I understand the concepts of Bayesian linear regression and regular neural networks separately, but I cannot wrap my head around how to combine both.
In a general setting, lets say I have a (deterministic) regular neural network, and I would like to build a Bayesian linear regression on the top of it and train them together. If it's not Bayesian linear regression, we can easily train them with backpropagation. But with two together, I do not understand how to train the neural network using gradient descent.

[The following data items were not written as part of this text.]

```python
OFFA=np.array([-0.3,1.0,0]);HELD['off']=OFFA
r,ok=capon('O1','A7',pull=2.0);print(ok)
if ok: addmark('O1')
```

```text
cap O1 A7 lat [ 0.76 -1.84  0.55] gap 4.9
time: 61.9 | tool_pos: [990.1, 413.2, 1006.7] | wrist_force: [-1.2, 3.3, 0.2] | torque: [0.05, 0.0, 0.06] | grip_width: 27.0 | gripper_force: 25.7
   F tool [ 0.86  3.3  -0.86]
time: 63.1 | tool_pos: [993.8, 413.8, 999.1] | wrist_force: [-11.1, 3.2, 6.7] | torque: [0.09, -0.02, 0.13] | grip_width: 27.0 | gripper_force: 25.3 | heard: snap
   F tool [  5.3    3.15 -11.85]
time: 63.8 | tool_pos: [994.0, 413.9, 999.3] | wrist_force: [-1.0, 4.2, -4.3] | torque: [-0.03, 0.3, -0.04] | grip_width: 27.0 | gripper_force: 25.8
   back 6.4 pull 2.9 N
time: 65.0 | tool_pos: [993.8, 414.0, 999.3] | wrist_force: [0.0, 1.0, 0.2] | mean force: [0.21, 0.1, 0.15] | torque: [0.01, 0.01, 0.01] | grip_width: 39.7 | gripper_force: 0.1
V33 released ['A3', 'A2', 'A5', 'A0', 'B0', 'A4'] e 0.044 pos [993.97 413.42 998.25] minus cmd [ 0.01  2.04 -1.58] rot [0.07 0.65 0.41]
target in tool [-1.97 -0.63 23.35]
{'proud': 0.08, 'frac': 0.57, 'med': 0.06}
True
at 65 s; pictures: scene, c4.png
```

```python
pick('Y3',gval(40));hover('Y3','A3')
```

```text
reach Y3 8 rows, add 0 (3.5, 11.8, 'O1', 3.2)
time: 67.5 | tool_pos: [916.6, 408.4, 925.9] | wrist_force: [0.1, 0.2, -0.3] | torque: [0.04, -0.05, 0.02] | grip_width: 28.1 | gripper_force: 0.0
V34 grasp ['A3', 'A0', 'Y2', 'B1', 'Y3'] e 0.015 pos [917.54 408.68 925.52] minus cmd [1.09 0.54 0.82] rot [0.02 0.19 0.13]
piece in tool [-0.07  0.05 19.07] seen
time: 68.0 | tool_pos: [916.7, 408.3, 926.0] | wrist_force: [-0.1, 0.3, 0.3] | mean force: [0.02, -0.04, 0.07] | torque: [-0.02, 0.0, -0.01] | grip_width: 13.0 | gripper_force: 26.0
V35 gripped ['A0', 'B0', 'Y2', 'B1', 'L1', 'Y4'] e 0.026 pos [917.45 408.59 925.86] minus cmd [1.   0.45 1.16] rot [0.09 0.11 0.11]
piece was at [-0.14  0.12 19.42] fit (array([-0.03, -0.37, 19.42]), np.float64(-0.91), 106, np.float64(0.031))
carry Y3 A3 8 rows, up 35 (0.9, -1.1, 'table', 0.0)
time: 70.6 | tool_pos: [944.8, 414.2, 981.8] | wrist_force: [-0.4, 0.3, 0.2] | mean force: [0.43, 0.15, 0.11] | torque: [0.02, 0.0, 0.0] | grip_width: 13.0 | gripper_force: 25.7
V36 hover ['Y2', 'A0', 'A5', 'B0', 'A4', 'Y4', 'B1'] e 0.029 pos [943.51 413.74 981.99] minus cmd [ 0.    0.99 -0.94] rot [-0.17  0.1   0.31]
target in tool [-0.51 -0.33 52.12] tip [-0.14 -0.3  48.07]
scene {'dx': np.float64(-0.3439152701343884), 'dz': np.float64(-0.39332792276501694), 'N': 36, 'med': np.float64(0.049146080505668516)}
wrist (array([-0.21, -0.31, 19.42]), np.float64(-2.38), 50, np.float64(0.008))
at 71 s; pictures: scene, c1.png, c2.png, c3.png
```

For my more specific problem setting, I have a set of vectors, and I want to first apply the same linear transformation to each of them, and then find the best linear combination of them to fit a target vector. The linear transformation is a matrix that maps the same dimension of the vectors to the same dimension. The linear combination part can be formulated as linear regression problem and the whole formula is as follows:
$\operatorname*{argmin}_{\theta, W} ||\theta^T(XW^T)-y||^2 $ where specifically, $X \in R^{m\times d}, W \in R^{d\times d}, \theta \in R^m, y \in R^d$ and $W$ is the transformation matrix and $\theta$ is the coefficient of the linear regression. I would like to pose prior on $\theta$ and thus make it Bayesian, but let $W$ remain deterministic.
Maybe it's because of my lack of understanding in Bayesian networks and other knowledge, I have searched up the internet but cannot find the right contents I want. I may be over-complicating things too. Please give me a direction or keywords that points to the solution of my problem. Thank you very much.